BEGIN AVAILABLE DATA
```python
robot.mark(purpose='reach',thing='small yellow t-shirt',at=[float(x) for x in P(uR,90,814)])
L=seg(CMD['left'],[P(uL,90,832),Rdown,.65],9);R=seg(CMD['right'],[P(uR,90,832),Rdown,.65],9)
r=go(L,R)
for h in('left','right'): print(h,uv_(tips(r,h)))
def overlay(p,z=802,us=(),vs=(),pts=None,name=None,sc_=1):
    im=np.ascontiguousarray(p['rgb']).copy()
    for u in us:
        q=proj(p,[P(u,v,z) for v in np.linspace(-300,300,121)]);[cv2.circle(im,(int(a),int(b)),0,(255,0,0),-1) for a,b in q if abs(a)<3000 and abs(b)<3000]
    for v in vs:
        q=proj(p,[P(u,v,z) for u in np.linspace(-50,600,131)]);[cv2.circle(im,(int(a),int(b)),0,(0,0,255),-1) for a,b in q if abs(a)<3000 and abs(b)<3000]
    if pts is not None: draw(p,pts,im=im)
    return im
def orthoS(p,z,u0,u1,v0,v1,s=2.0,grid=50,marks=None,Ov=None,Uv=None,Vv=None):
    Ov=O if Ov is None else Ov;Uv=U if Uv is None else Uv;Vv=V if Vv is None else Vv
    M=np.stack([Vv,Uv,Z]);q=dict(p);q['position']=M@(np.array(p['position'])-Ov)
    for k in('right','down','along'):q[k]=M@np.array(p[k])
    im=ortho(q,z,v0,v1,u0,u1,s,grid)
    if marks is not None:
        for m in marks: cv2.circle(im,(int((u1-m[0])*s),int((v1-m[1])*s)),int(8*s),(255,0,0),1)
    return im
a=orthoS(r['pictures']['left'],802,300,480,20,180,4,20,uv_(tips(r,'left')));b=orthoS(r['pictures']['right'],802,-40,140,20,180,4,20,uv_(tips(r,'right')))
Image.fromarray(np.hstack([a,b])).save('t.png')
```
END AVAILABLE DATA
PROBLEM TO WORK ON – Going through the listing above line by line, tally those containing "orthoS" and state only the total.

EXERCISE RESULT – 2